Moody's cuts India growth projection to 5.4% for 2020 from 6.6% projected earlier; cites slower than expected economic recovery

Moody's Investors Service on Monday slashed India's growth forecast to 5.4 percent for 2020 from 6.6 percent projected earlier on slower than expected economic recovery

Press Trust of India February 17, 2020 12:50:58 IST
Moody's cuts India growth projection to 5.4% for 2020 from 6.6% projected earlier; cites slower than expected economic recovery
  • In its update on Global Macro Outlook, Moody's said India's economy has decelerated rapidly over the last two years and expects economic recovery to begin in the current quarter

  • The growth projections are based on calendar year and as per its estimates, India has clocked a GDP growth of 5 percent in 2019

  • On the fiscal front, Moody's said, the Union Budget 2020 did not contain a significant stimulus to address the demand slump

New Delhi: Moody's on Monday slashed India's growth forecast for 2020 to 5.4 percent from 6.6 percent projected earlier, on slower than expected economic recovery.

In its update on Global Macro Outlook, Moody's Investors Service said India's economy has decelerated rapidly over the last 2 years and economic recovery is likely to be 'shallow'.

"While the economy may well begin to recover in the current quarter, we expect any recovery to be slower than we had previously expected. Accordingly, we have revised our growth forecasts to 5.4 percent for 2020 and 5.8 percent for 2021, down from our previous projections of 6.6 percent and 6.7 percent respectively," Moody's said.

Moody's growth projections are based on calendar year and as per its estimates, India's GDP grew 5 percent in 2019.

The rating agency had in November 2019 projected economic growth in 2020 and 2021 at 6.6 percent and 6.7 percent respectively. In its latest update, Moody's said the reduction in India's growth rate reflects domestic challenges rather than external factors.

Moodys cuts India growth projection to 54 for 2020 from 66 projected earlier cites slower than expected economic recovery

Representational image. Reuters.

Stating that the key to stronger economic momentum would be the revival of domestic demand and bank credit growth, Moody's said the Union Budget 2020 did not contain a significant stimulus to address the demand slump.

With a weak economy and depressed credit growth reinforcing each other, Moody's said "it is difficult to envision a quick turnaround of either, even if economic deceleration may have troughed".

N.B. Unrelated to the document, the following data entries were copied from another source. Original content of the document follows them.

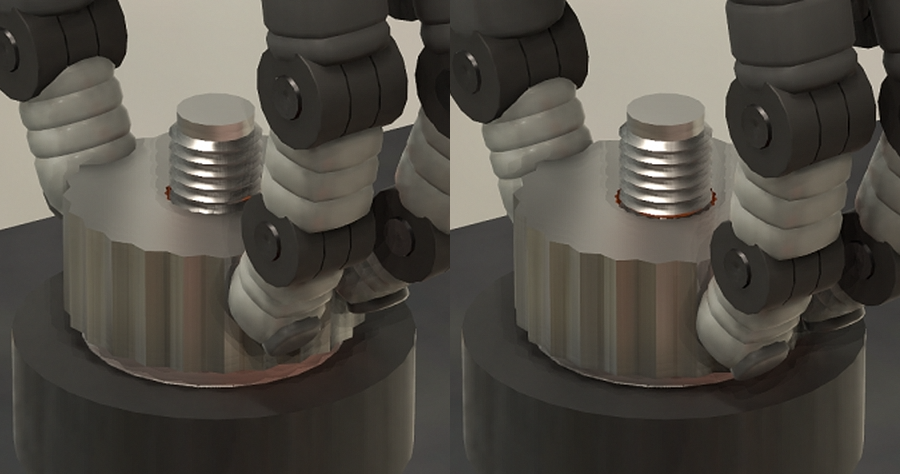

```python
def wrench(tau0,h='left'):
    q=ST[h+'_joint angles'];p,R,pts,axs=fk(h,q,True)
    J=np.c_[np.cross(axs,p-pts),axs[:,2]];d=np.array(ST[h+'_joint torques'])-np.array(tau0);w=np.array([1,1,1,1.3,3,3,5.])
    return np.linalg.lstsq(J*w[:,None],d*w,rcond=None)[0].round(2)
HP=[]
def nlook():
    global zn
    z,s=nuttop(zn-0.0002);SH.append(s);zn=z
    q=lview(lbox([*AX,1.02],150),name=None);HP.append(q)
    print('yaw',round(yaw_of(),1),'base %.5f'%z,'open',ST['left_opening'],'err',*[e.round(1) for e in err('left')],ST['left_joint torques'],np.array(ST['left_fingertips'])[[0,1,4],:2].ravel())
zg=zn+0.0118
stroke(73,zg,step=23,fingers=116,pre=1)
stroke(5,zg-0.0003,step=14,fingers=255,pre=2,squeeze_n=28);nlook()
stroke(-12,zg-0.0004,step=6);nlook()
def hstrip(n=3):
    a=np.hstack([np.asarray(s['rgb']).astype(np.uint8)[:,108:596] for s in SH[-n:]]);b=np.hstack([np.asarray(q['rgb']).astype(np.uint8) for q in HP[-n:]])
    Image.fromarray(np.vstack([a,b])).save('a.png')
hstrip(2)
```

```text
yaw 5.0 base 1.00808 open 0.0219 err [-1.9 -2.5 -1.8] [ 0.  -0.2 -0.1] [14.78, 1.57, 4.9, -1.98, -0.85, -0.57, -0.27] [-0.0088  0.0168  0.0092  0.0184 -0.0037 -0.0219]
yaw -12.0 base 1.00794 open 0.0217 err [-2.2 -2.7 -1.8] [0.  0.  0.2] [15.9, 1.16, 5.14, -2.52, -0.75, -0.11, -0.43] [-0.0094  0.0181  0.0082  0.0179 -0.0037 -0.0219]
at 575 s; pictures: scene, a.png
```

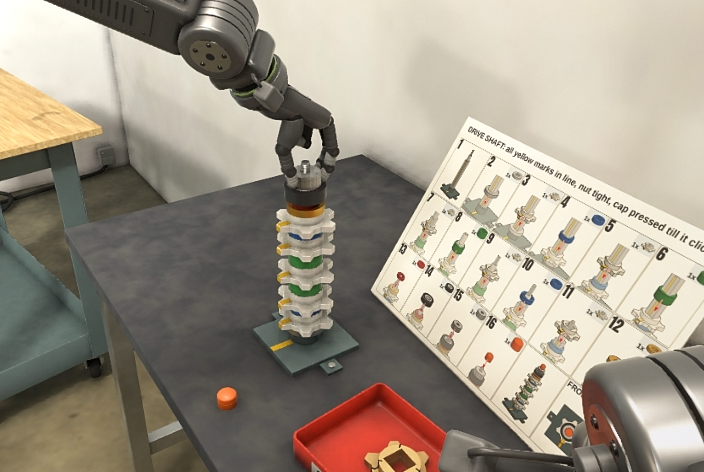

"As similar policies in other countries have shown, tax cuts are unlikely to translate into higher consumer and business spending when risk aversion is high," Moody's said.

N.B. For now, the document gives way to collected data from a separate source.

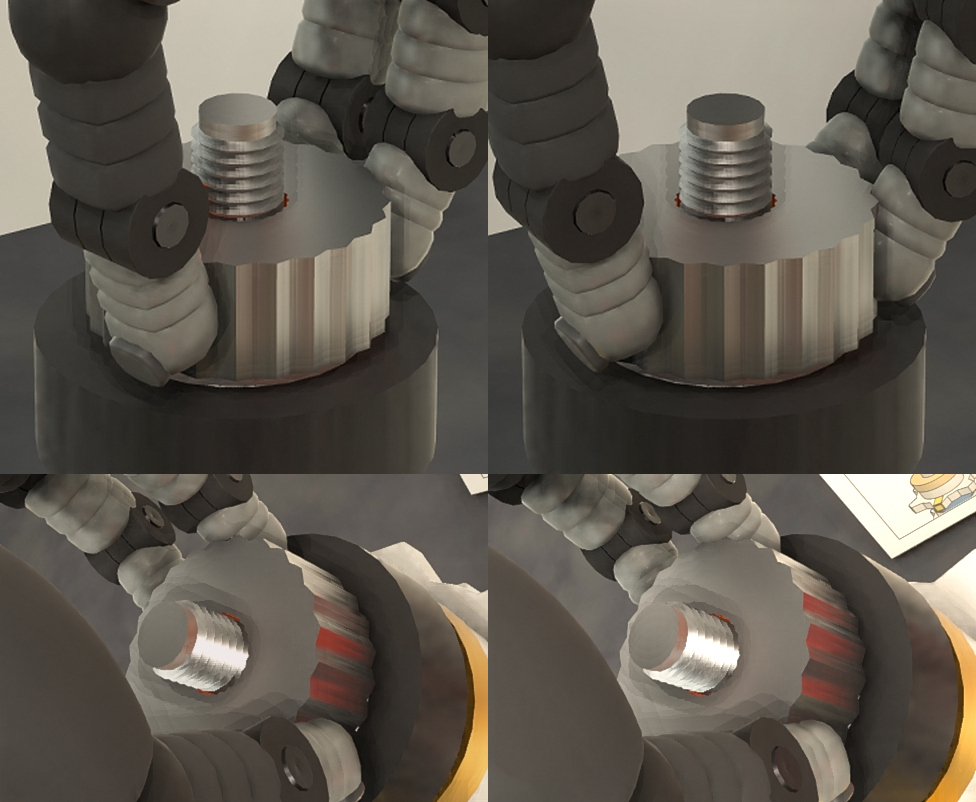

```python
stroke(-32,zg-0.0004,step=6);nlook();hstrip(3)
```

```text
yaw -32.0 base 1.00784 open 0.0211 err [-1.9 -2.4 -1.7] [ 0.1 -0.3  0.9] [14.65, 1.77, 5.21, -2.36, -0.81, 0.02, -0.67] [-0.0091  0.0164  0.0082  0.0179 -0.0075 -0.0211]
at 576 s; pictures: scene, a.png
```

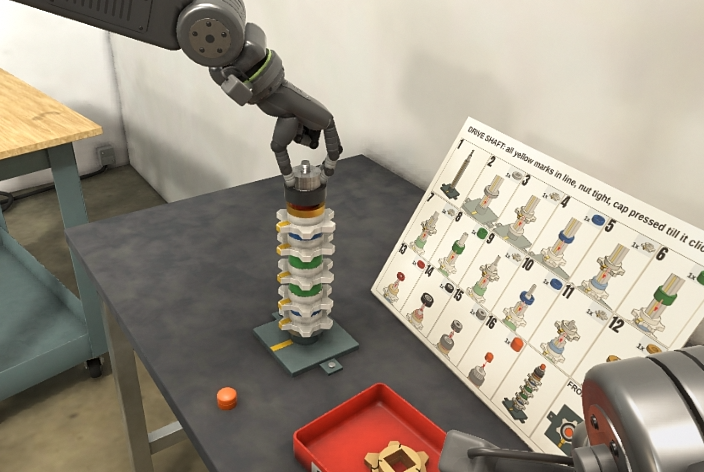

The rating agency said it expects additional easing by the Reserve Bank. However, if the recent rise in CPI inflation, mainly as a result of higher food prices, is seen to have second-round effects, this would make it more challenging for the central bank to cut interest rates further, it added.

The RBI has lowered the repo rate by a cumulative 135 bps in 2019.

Inflation as measured by the Consumer Price Index (CPI) rose to a 68-month-high of 7.59 percent in January. RBI's mandated target range for retail inflation is 2-6 percent and the central bank aims to keep it at 4 percent over the medium term.

Moody's said that resumption of credit growth is equally important as reviving demand, and banks have been reluctant to lend or lower lending rates despite successive rate cuts by the RBI,

"...credit impulse in the economy has deteriorated throughout the last year as a result of the drying up of lending from non-bank financial institutions as well as from banks," Moody's said.

It said the deterioration in credit growth to the commercial sector is particularly 'stark'.

Nominal credit to industry grew at only 1.6 percent year-on-year in December 2019, while credit to the services sector registered 6.2 percent nominal growth, and credit to agriculture and related activities grew 5.3 percent, it added.

With regard to global growth, Moody's said coronavirus outbreak has diminished optimism about prospects of an incipient stabilization of global growth this year.

Global GDP growth forecast has been revised down, and Moody's now expects G-20 economies to collectively grow 2.4 percent in 2020, a softer rate than last year, followed by a pick up to 2.8 percent  in 2021.

"We have reduced our growth forecast for China to 5.2 percent in 2020 and maintain our expectation of 5.7 percent growth in 2021," it added.

Moody's expects that the spread of coronavirus will be contained by the end of March, and normal economic activity would resume in April-June quarter.

"At present, China's economy is by far the worst affected. However, the rest of the world also has exposure as a result of a hit to global tourism in the first half of this year and short-term disruptions to supply chains," it said.

"The effects on the global economy could compound if the rate of infection does not abate and the death toll continues to rise, because supply chain disruptions in manufacturing would become more acute the longer it takes to restore normalcy," Moody's added.

The death toll from China's coronavirus epidemic rose to over 1,660, with over 68,500 confirmed cases.

The coronavirus outbreak originated in central China's Hubei province in December last year and has spread to several countries.

Many countries have banned arrivals from China, while major airlines have suspended flights to the country.